開玩笑,傅先生的美人計誒,誰能逃得過去。
然而,還是慢了一步,傅修遠刷的一下從床上坐起來,大手一撈一人到了自己懷裡了。
因為對方動作太突然,許知意一時不查,身上的浴巾鬆動,滑下胸口。
「啊……」她驚呼一聲就伸手去扶,去被男人一把握住了手。
他懂得手掌很寬大很有力,一隻手捉住她的兩隻手都綽綽有餘。
「你……」許知意張了張嘴,又不知從何說起。
這個人不是說過不會勉強她的嗎,不是要等她的嗎?可是,這確實是他的權利不是嗎?
「小意,寶貝……」男人的聲音沙啞得厲害,也不知要表達什麼,只是無助般喚著自己的名字。
此刻兩人的姿勢十分曖昧,她正坐在他的腿上,男人抱著自己,臉幾乎貼在她的胸上,所以說話間呼出的灼熱氣息縈繞在她的肌膚上更加的敏感。
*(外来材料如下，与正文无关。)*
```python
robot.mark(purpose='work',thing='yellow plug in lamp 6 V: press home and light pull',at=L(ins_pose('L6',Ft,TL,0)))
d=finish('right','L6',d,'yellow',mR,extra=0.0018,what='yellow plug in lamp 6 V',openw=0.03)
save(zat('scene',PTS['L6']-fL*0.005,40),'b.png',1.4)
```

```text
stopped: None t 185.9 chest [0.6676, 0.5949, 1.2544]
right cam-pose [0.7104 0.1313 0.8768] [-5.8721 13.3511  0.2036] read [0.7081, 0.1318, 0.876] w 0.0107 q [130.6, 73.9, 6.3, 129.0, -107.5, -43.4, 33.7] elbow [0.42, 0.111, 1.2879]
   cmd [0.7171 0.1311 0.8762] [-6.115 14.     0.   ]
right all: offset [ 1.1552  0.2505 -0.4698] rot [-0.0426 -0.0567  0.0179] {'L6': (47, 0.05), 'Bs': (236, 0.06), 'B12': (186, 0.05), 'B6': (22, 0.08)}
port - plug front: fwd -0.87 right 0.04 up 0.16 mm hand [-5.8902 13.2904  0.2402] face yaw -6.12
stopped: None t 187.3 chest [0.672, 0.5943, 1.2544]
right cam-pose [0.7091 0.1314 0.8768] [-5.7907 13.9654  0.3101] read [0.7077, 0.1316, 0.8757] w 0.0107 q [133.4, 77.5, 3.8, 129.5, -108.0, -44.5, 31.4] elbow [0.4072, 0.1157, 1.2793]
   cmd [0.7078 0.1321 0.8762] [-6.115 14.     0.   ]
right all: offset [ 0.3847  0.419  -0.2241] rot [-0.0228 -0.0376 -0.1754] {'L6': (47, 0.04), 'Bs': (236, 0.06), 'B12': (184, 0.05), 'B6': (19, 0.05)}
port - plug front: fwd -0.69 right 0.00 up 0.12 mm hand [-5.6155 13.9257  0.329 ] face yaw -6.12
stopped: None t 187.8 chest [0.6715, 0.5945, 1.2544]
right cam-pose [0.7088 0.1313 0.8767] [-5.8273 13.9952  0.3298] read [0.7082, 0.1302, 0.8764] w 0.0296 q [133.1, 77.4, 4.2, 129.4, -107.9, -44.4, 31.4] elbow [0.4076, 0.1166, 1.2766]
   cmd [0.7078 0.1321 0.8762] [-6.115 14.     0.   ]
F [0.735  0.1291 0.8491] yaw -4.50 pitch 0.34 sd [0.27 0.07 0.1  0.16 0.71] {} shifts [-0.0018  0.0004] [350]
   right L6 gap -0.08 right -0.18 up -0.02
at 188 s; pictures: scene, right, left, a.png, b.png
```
她的身體忍不住抖了抖。
「傅修遠,冷靜啊……」她弱弱地勸了句。
可是下一刻她便被男人堵住了唇,兇狠地吻了起來。
與平日裡的溫柔冷靜不一樣,此刻他像一隻兇狠的野獸,眼裡只有他的獵物,心裡想的是如何把她吃掉。
剛沐浴過的女性軀體散發著誘人的芬芳,他貼著她的身體,不能有半刻的分離。